Ноги слегка проваливаются в песок, под ними хрустят редкие ракушки. Я одна в таком пустынном мире, но одиночества не чувствую. Кажется, что я свободна. Вырвалась из всех проблем, которые окружали меня дома. Если бы лёгкость, таившаяся в моей душе, относилась и к телу, то меня бы давно снесло. Я оставляю следы, которые скоро смоет волнами, но верю, что в жизни и истории, когда-то оставлю такие, что не будут подвластны, ни воде, ни огню, ни бурям, ни времени. Как бы не были живописны места, что остались позади, я не хочу поворачиваться. Видеть город и даже Нёноксу. Нет, и ещё раз нет. Хочу смотреть только вперёд. Осталось совсем немного.
Небо особенно завораживает. Такое тяжёлое, с просветами солнца. Лучи, линиями света, ясно отражаются на облачном камне. Кажется, что сейчас оно рухнет вниз, как несбывшиеся мечты. Но нет. Оно на том же месте. И скоро тучи разойдутся и появится солнце, подарив надежду всему живому.
Хорошо, что я взяла с собой фотоаппарат. Обожаю запечатлять моменты,  которые сильно врезаются в моё сознание и наталкивают на какие-то мысли. А потом делиться с людьми красотой этой таинственной природы. Я думаю, что нет одинаковых снимков. Все видят картину по-разному.
Ещё немного и я переправляюсь по камням, еле сдерживая равновесие, речку, превратившуюся в ручей. Вот, она, деревенька. Здесь я впервые, хотя папа давно меня звал.  Кое-где здесь сохранился быт поморов.

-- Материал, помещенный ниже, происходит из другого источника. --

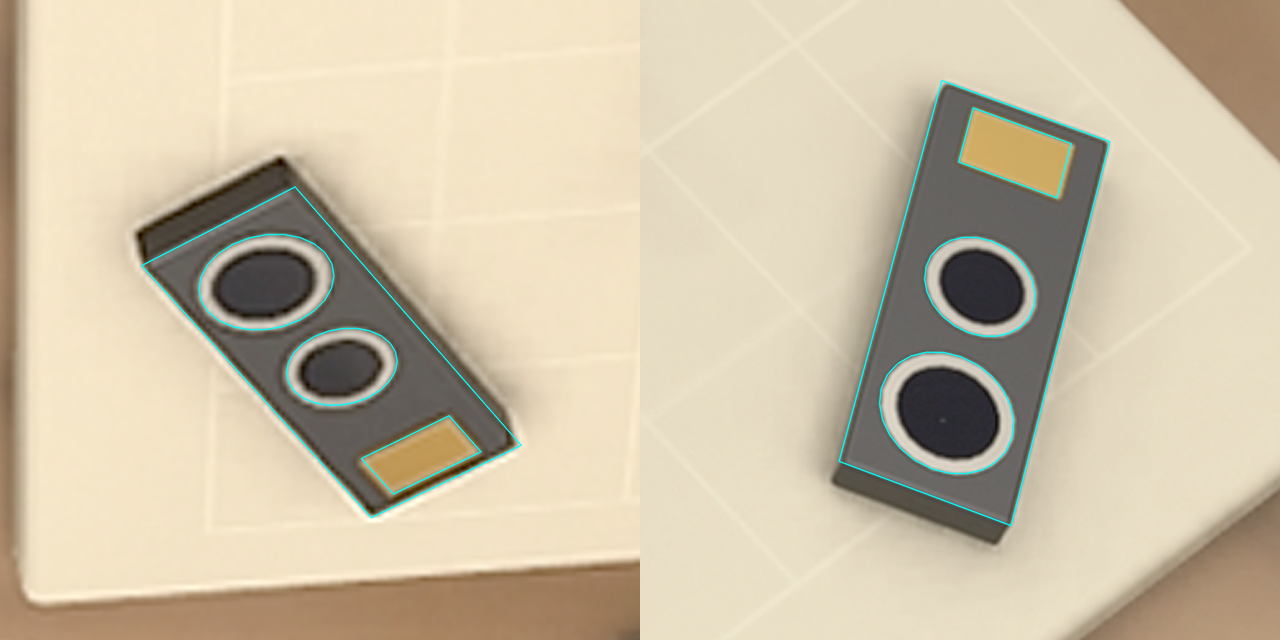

Все здания из черного дерева. Кое-где струится дым угольного цвета из затопившихся бань. Рядом с берегом в ряд стоят катера и лодки.  Где-то на кустах висят сети. Главное, занятие жителей этого места: рыбалка. Проходит несколько дней, и я тоже беру в руки удочку. Это учит меня выдержке. Я получаю много радости от каждой пойманной рыбки, и столько же радости, отпуская их обратно в воду. Ещё немного времени, и я сажусь в лодку, беру вёсла, гребу на другой берег. Обратно возвращаюсь с целым кузовком грибов и несколькими литрами ягод. Особенно страшно от того, что ты находишься в лесу, настоящем. От местных я наслышалась о встречах с медведем и гадюками. Здесь я тоже пью чай из самовара с малиновым и черничным вареньем, учусь готовить макароны по-флотски. Вечером выключают электрическую станцию, поэтому читаю книгу под керосиновой лампой.

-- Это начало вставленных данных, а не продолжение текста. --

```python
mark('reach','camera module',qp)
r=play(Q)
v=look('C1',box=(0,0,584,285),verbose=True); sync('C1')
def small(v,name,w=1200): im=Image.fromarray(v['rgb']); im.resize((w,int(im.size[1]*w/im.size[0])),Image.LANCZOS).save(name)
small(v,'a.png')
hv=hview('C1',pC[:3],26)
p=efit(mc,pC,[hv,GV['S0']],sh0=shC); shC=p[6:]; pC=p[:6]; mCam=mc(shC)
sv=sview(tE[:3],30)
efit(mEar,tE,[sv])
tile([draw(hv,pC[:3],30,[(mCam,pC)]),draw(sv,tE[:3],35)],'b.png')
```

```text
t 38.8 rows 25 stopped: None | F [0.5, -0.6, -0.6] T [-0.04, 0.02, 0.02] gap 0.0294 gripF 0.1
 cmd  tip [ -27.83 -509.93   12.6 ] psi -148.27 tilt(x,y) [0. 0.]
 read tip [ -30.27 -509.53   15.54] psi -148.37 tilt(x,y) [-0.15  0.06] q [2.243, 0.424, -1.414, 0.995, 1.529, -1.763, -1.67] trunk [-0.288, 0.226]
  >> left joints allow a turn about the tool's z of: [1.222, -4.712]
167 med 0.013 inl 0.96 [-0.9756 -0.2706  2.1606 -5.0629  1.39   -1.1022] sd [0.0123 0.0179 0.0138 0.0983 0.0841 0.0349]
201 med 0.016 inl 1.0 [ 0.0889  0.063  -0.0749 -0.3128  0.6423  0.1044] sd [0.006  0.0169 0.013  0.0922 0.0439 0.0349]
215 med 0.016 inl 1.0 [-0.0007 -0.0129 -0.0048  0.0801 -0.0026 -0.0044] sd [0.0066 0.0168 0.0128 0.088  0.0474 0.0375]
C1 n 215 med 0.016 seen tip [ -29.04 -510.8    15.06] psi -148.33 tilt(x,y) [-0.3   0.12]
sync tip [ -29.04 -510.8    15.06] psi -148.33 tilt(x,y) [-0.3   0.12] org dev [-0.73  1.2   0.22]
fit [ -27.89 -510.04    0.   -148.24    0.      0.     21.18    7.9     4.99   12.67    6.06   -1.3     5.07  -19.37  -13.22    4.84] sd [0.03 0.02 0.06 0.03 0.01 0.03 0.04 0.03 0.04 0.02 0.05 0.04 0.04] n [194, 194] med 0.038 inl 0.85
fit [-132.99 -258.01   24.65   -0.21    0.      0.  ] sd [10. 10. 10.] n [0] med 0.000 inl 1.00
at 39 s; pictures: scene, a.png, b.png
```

Здесь тоже много своих достопримечательностей. Например, всеми любимая, заброшенная церквушка на холме. Оттуда видно всю деревню и открываются живописные виды на море, речку и лес. Можно сходить на кладбище, там похоронен прадед. И вообще много военных могил. Про кладбище тоже отдельная история. Но мне там жутко. Кажется, что каждый портрет хочет рассказать мне свою историю. Страшно, когда заходишь в лесок, а там повалены чёрные кресты. И вообще обидно за могилы, оставшиеся без присмотра.

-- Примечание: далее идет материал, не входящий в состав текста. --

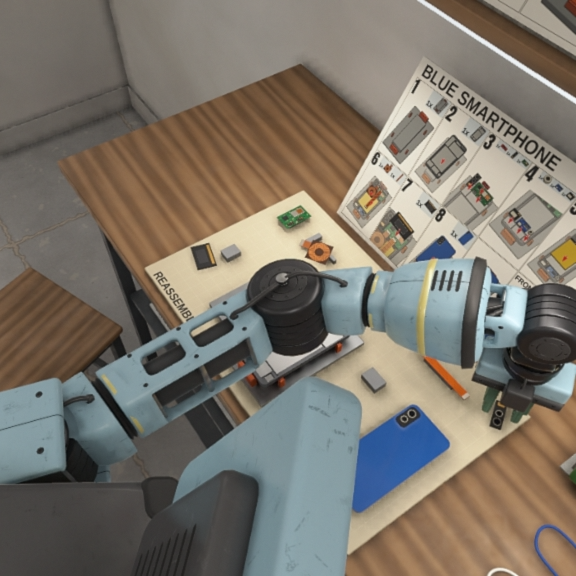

Возвращаюсь к церквушке, сажусь на оконную раму и наслаждаюсь видом моря. Так хорошо: спокойствие и безмятежность…

Вот и закончилось путешествие, выстроенное из моих воспоминаний.  Я рассказала далеко не всё, что хотелось бы. Хочу дать возможность сделать это вам. Хотя бы раз в жизни, но это стоит того. Я сама входила в число тех, кому приятнее проехать на машине и спать не в палатке, а на перинах. Но испробовав это, ты уже не найдёшь аналогов в современном мире.